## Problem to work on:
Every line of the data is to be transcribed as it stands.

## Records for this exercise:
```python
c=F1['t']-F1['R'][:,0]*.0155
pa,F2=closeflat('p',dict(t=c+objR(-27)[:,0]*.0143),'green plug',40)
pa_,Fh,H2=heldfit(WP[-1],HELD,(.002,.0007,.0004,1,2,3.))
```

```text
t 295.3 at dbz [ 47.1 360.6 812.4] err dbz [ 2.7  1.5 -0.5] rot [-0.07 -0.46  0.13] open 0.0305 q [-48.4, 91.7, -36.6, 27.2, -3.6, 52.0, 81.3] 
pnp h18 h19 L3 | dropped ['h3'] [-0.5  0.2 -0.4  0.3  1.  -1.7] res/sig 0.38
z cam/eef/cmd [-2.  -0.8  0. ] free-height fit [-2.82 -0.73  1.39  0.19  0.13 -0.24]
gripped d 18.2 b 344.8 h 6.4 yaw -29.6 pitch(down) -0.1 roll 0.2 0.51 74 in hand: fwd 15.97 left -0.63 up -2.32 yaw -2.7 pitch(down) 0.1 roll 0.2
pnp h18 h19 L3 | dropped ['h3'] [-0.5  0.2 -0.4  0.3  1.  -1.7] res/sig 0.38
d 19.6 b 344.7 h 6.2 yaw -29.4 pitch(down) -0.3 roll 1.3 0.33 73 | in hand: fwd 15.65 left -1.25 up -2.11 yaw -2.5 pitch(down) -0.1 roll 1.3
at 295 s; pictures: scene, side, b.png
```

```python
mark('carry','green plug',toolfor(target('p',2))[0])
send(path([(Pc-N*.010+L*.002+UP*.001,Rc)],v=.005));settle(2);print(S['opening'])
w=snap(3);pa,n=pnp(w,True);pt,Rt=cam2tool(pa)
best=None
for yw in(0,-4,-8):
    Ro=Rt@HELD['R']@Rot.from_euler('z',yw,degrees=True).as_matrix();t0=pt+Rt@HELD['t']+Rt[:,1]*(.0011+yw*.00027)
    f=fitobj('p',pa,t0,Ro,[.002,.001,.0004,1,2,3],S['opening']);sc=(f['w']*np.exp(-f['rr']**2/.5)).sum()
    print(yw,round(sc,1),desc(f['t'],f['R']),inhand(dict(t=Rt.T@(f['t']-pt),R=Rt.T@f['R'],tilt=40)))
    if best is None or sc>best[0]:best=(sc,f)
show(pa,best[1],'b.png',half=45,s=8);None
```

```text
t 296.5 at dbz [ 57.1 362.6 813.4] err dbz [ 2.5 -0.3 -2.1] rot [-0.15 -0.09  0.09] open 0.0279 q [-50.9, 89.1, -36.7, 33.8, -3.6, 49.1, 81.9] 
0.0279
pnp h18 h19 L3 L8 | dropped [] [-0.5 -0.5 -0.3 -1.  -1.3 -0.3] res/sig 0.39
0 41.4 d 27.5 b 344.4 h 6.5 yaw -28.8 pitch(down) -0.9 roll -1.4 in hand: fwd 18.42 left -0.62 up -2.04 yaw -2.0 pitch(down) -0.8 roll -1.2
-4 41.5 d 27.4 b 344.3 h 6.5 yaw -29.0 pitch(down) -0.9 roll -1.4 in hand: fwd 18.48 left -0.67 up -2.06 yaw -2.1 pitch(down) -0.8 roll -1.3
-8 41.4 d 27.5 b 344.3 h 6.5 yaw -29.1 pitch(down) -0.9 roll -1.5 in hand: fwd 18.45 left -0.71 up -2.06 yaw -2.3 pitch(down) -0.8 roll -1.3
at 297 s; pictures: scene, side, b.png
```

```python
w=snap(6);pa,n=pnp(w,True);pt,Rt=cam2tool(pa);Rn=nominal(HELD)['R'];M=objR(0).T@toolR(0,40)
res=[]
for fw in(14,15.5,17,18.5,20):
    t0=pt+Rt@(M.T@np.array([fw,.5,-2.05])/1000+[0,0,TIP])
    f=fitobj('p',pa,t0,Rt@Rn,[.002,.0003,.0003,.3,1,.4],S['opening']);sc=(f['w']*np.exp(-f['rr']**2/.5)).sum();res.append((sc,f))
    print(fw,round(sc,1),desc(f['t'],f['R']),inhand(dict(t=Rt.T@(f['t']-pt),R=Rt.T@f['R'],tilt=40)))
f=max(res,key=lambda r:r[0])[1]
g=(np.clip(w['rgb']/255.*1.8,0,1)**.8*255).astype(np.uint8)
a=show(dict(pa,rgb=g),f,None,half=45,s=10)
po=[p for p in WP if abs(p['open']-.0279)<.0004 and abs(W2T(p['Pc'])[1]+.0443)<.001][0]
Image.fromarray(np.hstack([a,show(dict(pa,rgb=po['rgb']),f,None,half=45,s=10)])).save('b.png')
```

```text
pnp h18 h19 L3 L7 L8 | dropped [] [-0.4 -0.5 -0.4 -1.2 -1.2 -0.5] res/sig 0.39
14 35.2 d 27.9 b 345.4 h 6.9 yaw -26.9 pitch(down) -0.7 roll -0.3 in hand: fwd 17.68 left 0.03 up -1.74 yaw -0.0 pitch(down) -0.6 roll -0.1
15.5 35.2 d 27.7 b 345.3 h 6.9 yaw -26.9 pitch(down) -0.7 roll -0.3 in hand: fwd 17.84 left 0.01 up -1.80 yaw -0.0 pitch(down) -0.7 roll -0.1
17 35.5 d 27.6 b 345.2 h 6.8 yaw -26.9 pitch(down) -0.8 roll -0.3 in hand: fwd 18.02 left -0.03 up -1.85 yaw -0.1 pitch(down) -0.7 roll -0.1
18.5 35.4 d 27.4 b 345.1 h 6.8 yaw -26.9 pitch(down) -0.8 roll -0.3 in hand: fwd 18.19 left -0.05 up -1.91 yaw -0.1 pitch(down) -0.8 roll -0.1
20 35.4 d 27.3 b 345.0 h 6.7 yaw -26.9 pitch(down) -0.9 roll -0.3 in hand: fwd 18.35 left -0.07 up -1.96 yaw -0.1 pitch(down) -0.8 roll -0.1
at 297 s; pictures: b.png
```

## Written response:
```python
c=F1['t']-F1['R'][:,0]*.0155
pa,F2=closeflat('p',dict(t=c+objR(-27)[:,0]*.0143),'green plug',40)
pa_,Fh,H2=heldfit(WP[-1],HELD,(.002,.0007,.0004,1,2,3.))
```

```text
t 295.3 at dbz [ 47.1 360.6 812.4] err dbz [ 2.7  1.5 -0.5] rot [-0.07 -0.46  0.13] open 0.0305 q [-48.4, 91.7, -36.6, 27.2, -3.6, 52.0, 81.3] 
pnp h18 h19 L3 | dropped ['h3'] [-0.5  0.2 -0.4  0.3  1.  -1.7] res/sig 0.38
z cam/eef/cmd [-2.  -0.8  0. ] free-height fit [-2.82 -0.73  1.39  0.19  0.13 -0.24]
gripped d 18.2 b 344.8 h 6.4 yaw -29.6 pitch(down) -0.1 roll 0.2 0.51 74 in hand: fwd 15.97 left -0.63 up -2.32 yaw -2.7 pitch(down) 0.1 roll 0.2
pnp h18 h19 L3 | dropped ['h3'] [-0.5  0.2 -0.4  0.3  1.  -1.7] res/sig 0.38
d 19.6 b 344.7 h 6.2 yaw -29.4 pitch(down) -0.3 roll 1.3 0.33 73 | in hand: fwd 15.65 left -1.25 up -2.11 yaw -2.5 pitch(down) -0.1 roll 1.3
at 295 s; pictures: scene, side, b.png
```

```python
mark('carry','green plug',toolfor(target('p',2))[0])
send(path([(Pc-N*.010+L*.002+UP*.001,Rc)],v=.005));settle(2);print(S['opening'])
w=snap(3);pa,n=pnp(w,True);pt,Rt=cam2tool(pa)
best=None
for yw in(0,-4,-8):
    Ro=Rt@HELD['R']@Rot.from_euler('z',yw,degrees=True).as_matrix();t0=pt+Rt@HELD['t']+Rt[:,1]*(.0011+yw*.00027)
    f=fitobj('p',pa,t0,Ro,[.002,.001,.0004,1,2,3],S['opening']);sc=(f['w']*np.exp(-f['rr']**2/.5)).sum()
    print(yw,round(sc,1),desc(f['t'],f['R']),inhand(dict(t=Rt.T@(f['t']-pt),R=Rt.T@f['R'],tilt=40)))
    if best is None or sc>best[0]:best=(sc,f)
show(pa,best[1],'b.png',half=45,s=8);None
```

```text
t 296.5 at dbz [ 57.1 362.6 813.4] err dbz [ 2.5 -0.3 -2.1] rot [-0.15 -0.09  0.09] open 0.0279 q [-50.9, 89.1, -36.7, 33.8, -3.6, 49.1, 81.9] 
0.0279
pnp h18 h19 L3 L8 | dropped [] [-0.5 -0.5 -0.3 -1.  -1.3 -0.3] res/sig 0.39
0 41.4 d 27.5 b 344.4 h 6.5 yaw -28.8 pitch(down) -0.9 roll -1.4 in hand: fwd 18.42 left -0.62 up -2.04 yaw -2.0 pitch(down) -0.8 roll -1.2
-4 41.5 d 27.4 b 344.3 h 6.5 yaw -29.0 pitch(down) -0.9 roll -1.4 in hand: fwd 18.48 left -0.67 up -2.06 yaw -2.1 pitch(down) -0.8 roll -1.3
-8 41.4 d 27.5 b 344.3 h 6.5 yaw -29.1 pitch(down) -0.9 roll -1.5 in hand: fwd 18.45 left -0.71 up -2.06 yaw -2.3 pitch(down) -0.8 roll -1.3
at 297 s; pictures: scene, side, b.png
```

```python
w=snap(6);pa,n=pnp(w,True);pt,Rt=cam2tool(pa);Rn=nominal(HELD)['R'];M=objR(0).T@toolR(0,40)
res=[]
for fw in(14,15.5,17,18.5,20):
    t0=pt+Rt@(M.T@np.array([fw,.5,-2.05])/1000+[0,0,TIP])
    f=fitobj('p',pa,t0,Rt@Rn,[.002,.0003,.0003,.3,1,.4],S['opening']);sc=(f['w']*np.exp(-f['rr']**2/.5)).sum();res.append((sc,f))
    print(fw,round(sc,1),desc(f['t'],f['R']),inhand(dict(t=Rt.T@(f['t']-pt),R=Rt.T@f['R'],tilt=40)))
f=max(res,key=lambda r:r[0])[1]
g=(np.clip(w['rgb']/255.*1.8,0,1)**.8*255).astype(np.uint8)
a=show(dict(pa,rgb=g),f,None,half=45,s=10)
po=[p for p in WP if abs(p['open']-.0279)<.0004 and abs(W2T(p['Pc'])[1]+.0443)<.001][0]
Image.fromarray(np.hstack([a,show(dict(pa,rgb=po['rgb']),f,None,half=45,s=10)])).save('b.png')
```

```text
pnp h18 h19 L3 L7 L8 | dropped [] [-0.4 -0.5 -0.4 -1.2 -1.2 -0.5] res/sig 0.39
14 35.2 d 27.9 b 345.4 h 6.9 yaw -26.9 pitch(down) -0.7 roll -0.3 in hand: fwd 17.68 left 0.03 up -1.74 yaw -0.0 pitch(down) -0.6 roll -0.1
15.5 35.2 d 27.7 b 345.3 h 6.9 yaw -26.9 pitch(down) -0.7 roll -0.3 in hand: fwd 17.84 left 0.01 up -1.80 yaw -0.0 pitch(down) -0.7 roll -0.1
17 35.5 d 27.6 b 345.2 h 6.8 yaw -26.9 pitch(down) -0.8 roll -0.3 in hand: fwd 18.02 left -0.03 up -1.85 yaw -0.1 pitch(down) -0.7 roll -0.1
18.5 35.4 d 27.4 b 345.1 h 6.8 yaw -26.9 pitch(down) -0.8 roll -0.3 in hand: fwd 18.19 left -0.05 up -1.91 yaw -0.1 pitch(down) -0.8 roll -0.1
20 35.4 d 27.3 b 345.0 h 6.7 yaw -26.9 pitch(down) -0.9 roll -0.3 in hand: fwd 18.35 left -0.07 up -1.96 yaw -0.1 pitch(down) -0.8 roll -0.1
at 297 s; pictures: b.png
```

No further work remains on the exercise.